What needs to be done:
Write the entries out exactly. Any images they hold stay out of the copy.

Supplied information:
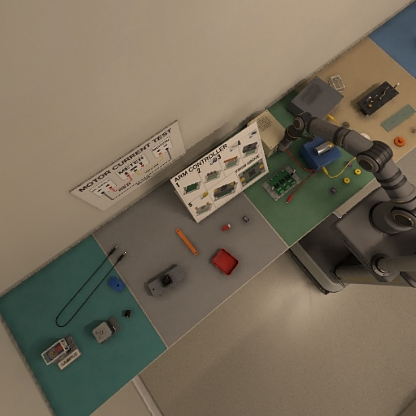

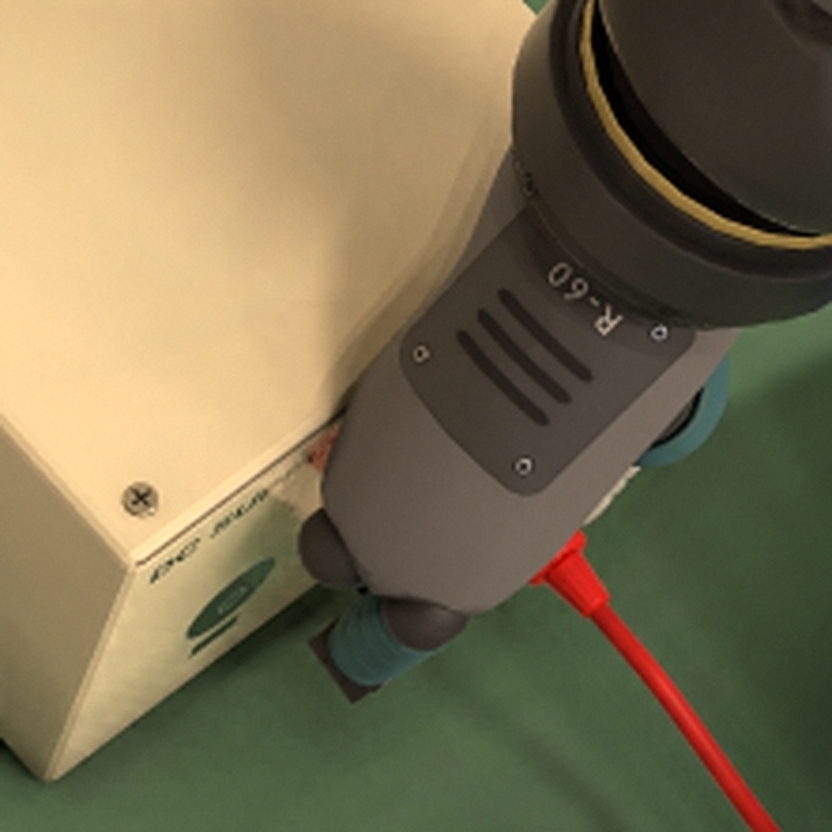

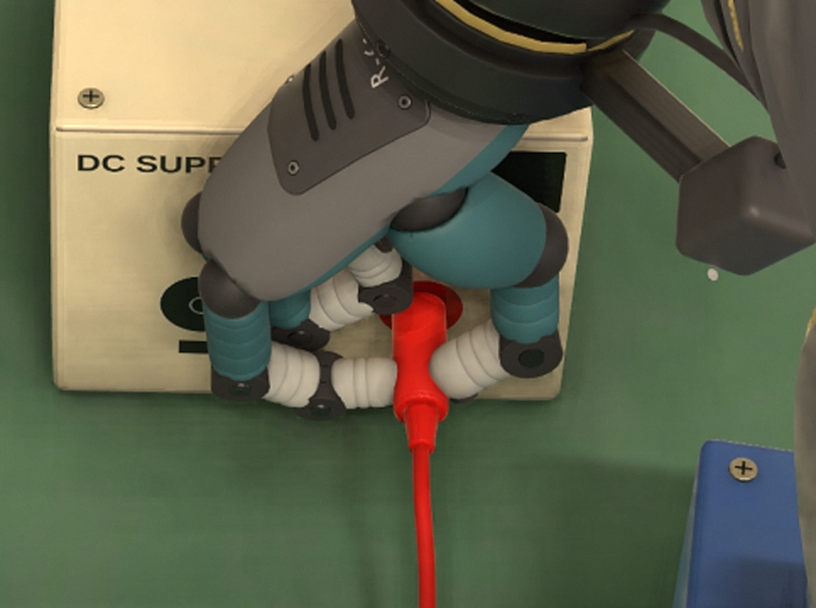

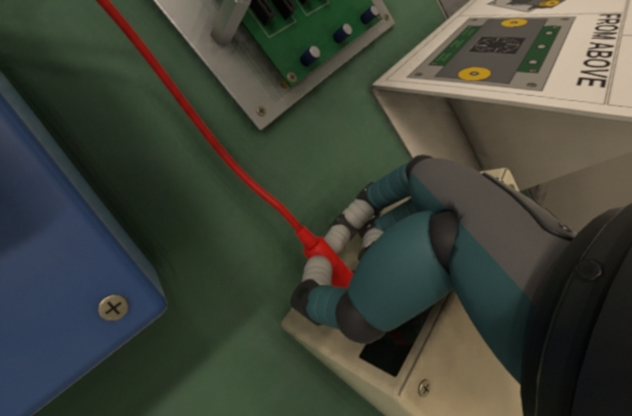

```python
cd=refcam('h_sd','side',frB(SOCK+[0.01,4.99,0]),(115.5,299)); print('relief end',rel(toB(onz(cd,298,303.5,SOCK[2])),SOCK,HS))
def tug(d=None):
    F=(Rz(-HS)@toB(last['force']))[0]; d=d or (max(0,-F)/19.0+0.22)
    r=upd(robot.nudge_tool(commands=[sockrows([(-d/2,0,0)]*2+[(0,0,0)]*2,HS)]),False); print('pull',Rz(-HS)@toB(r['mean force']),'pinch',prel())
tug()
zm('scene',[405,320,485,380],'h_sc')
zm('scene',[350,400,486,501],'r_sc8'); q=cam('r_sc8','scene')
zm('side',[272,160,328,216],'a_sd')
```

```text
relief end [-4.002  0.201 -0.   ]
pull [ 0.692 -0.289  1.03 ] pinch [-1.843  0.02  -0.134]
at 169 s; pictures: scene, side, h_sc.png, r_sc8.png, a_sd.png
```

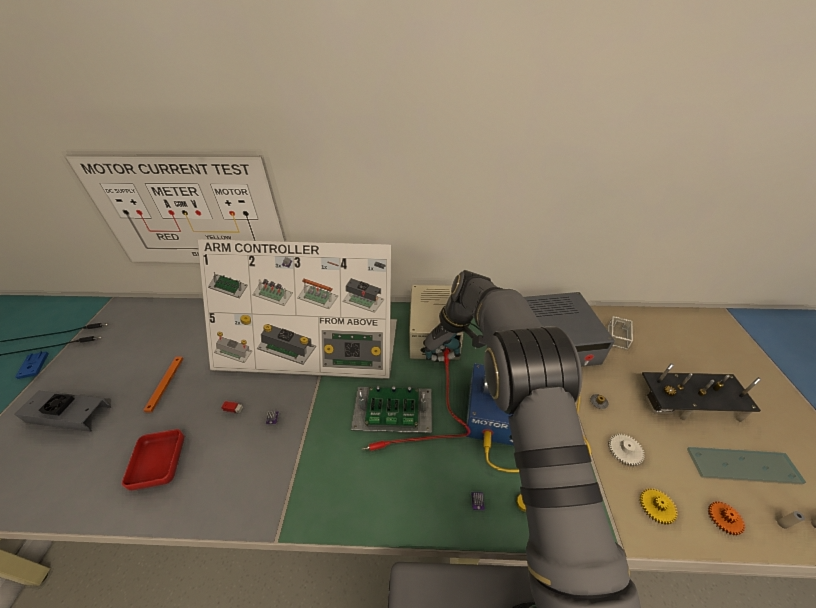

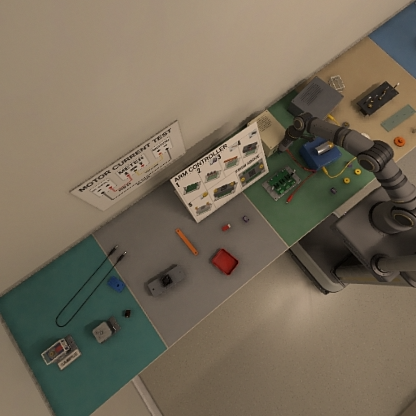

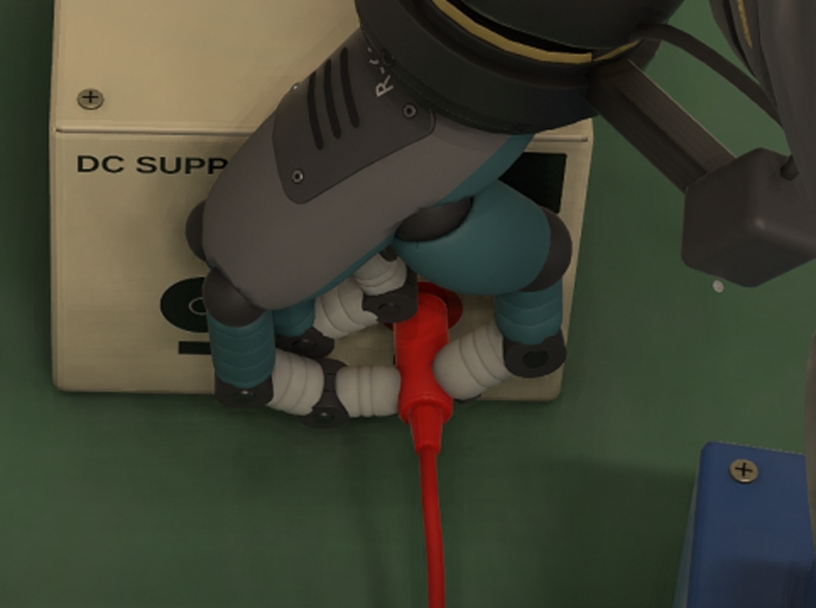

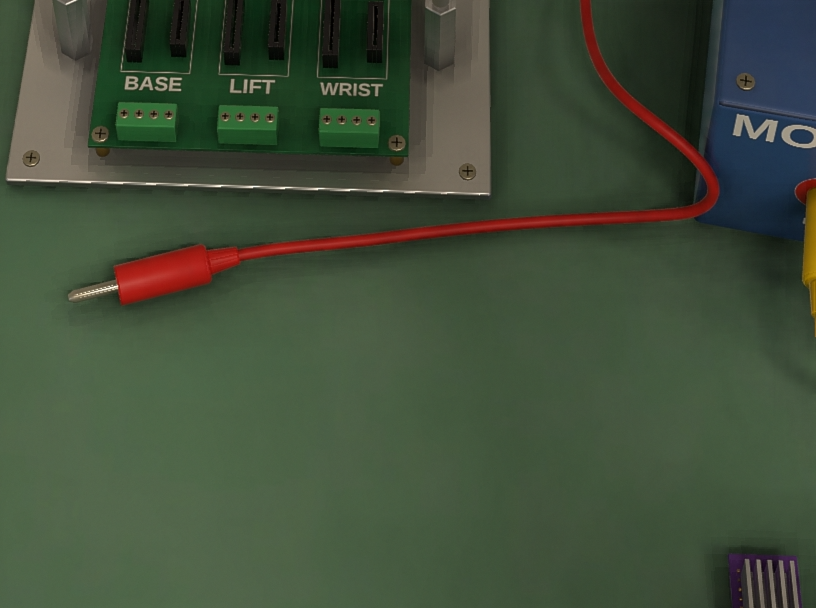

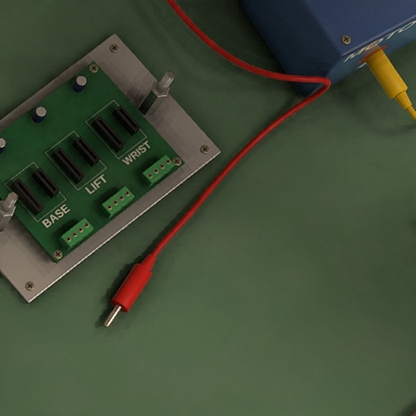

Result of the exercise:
```python
cd=refcam('h_sd','side',frB(SOCK+[0.01,4.99,0]),(115.5,299)); print('relief end',rel(toB(onz(cd,298,303.5,SOCK[2])),SOCK,HS))
def tug(d=None):
    F=(Rz(-HS)@toB(last['force']))[0]; d=d or (max(0,-F)/19.0+0.22)
    r=upd(robot.nudge_tool(commands=[sockrows([(-d/2,0,0)]*2+[(0,0,0)]*2,HS)]),False); print('pull',Rz(-HS)@toB(r['mean force']),'pinch',prel())
tug()
zm('scene',[405,320,485,380],'h_sc')
zm('scene',[350,400,486,501],'r_sc8'); q=cam('r_sc8','scene')
zm('side',[272,160,328,216],'a_sd')
```

```text
relief end [-4.002  0.201 -0.   ]
pull [ 0.692 -0.289  1.03 ] pinch [-1.843  0.02  -0.134]
at 169 s; pictures: scene, side, h_sc.png, r_sc8.png, a_sd.png
```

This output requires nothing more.